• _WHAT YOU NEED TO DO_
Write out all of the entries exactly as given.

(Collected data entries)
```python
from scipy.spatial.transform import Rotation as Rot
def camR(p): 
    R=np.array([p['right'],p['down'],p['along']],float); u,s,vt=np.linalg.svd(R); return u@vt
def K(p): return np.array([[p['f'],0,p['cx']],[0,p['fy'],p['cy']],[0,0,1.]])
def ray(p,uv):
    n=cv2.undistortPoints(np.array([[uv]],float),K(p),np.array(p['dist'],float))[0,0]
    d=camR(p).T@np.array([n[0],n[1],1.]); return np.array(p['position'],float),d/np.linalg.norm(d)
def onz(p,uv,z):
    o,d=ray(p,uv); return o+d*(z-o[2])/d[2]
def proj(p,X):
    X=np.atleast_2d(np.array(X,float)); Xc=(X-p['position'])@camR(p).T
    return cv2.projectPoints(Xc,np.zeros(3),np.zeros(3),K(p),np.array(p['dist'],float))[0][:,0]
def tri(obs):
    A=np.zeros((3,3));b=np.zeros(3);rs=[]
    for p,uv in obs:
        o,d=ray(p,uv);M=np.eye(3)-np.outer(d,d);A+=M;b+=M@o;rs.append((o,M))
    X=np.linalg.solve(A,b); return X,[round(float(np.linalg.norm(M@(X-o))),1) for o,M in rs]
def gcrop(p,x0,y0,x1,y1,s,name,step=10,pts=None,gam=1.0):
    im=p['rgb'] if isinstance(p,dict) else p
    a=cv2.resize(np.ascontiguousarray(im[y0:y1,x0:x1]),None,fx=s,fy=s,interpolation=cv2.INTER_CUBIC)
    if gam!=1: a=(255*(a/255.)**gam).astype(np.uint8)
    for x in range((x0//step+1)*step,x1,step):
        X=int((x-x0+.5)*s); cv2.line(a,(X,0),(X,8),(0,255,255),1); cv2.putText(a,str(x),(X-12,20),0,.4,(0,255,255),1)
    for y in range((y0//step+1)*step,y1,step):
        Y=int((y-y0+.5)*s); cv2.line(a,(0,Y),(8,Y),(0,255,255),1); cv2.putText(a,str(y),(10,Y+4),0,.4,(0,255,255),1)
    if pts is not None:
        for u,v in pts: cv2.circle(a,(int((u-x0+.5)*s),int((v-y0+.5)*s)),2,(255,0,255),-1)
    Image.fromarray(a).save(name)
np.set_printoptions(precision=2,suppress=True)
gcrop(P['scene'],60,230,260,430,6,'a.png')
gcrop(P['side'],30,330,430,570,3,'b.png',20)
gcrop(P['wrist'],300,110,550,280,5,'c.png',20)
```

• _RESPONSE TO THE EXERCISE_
```python
from scipy.spatial.transform import Rotation as Rot
def camR(p): 
    R=np.array([p['right'],p['down'],p['along']],float); u,s,vt=np.linalg.svd(R); return u@vt
def K(p): return np.array([[p['f'],0,p['cx']],[0,p['fy'],p['cy']],[0,0,1.]])
def ray(p,uv):
    n=cv2.undistortPoints(np.array([[uv]],float),K(p),np.array(p['dist'],float))[0,0]
    d=camR(p).T@np.array([n[0],n[1],1.]); return np.array(p['position'],float),d/np.linalg.norm(d)
def onz(p,uv,z):
    o,d=ray(p,uv); return o+d*(z-o[2])/d[2]
def proj(p,X):
    X=np.atleast_2d(np.array(X,float)); Xc=(X-p['position'])@camR(p).T
    return cv2.projectPoints(Xc,np.zeros(3),np.zeros(3),K(p),np.array(p['dist'],float))[0][:,0]
def tri(obs):
    A=np.zeros((3,3));b=np.zeros(3);rs=[]
    for p,uv in obs:
        o,d=ray(p,uv);M=np.eye(3)-np.outer(d,d);A+=M;b+=M@o;rs.append((o,M))
    X=np.linalg.solve(A,b); return X,[round(float(np.linalg.norm(M@(X-o))),1) for o,M in rs]
def gcrop(p,x0,y0,x1,y1,s,name,step=10,pts=None,gam=1.0):
    im=p['rgb'] if isinstance(p,dict) else p
    a=cv2.resize(np.ascontiguousarray(im[y0:y1,x0:x1]),None,fx=s,fy=s,interpolation=cv2.INTER_CUBIC)
    if gam!=1: a=(255*(a/255.)**gam).astype(np.uint8)
    for x in range((x0//step+1)*step,x1,step):
        X=int((x-x0+.5)*s); cv2.line(a,(X,0),(X,8),(0,255,255),1); cv2.putText(a,str(x),(X-12,20),0,.4,(0,255,255),1)
    for y in range((y0//step+1)*step,y1,step):
        Y=int((y-y0+.5)*s); cv2.line(a,(0,Y),(8,Y),(0,255,255),1); cv2.putText(a,str(y),(10,Y+4),0,.4,(0,255,255),1)
    if pts is not None:
        for u,v in pts: cv2.circle(a,(int((u-x0+.5)*s),int((v-y0+.5)*s)),2,(255,0,255),-1)
    Image.fromarray(a).save(name)
np.set_printoptions(precision=2,suppress=True)
gcrop(P['scene'],60,230,260,430,6,'a.png')
gcrop(P['side'],30,330,430,570,3,'b.png',20)
gcrop(P['wrist'],300,110,550,280,5,'c.png',20)
```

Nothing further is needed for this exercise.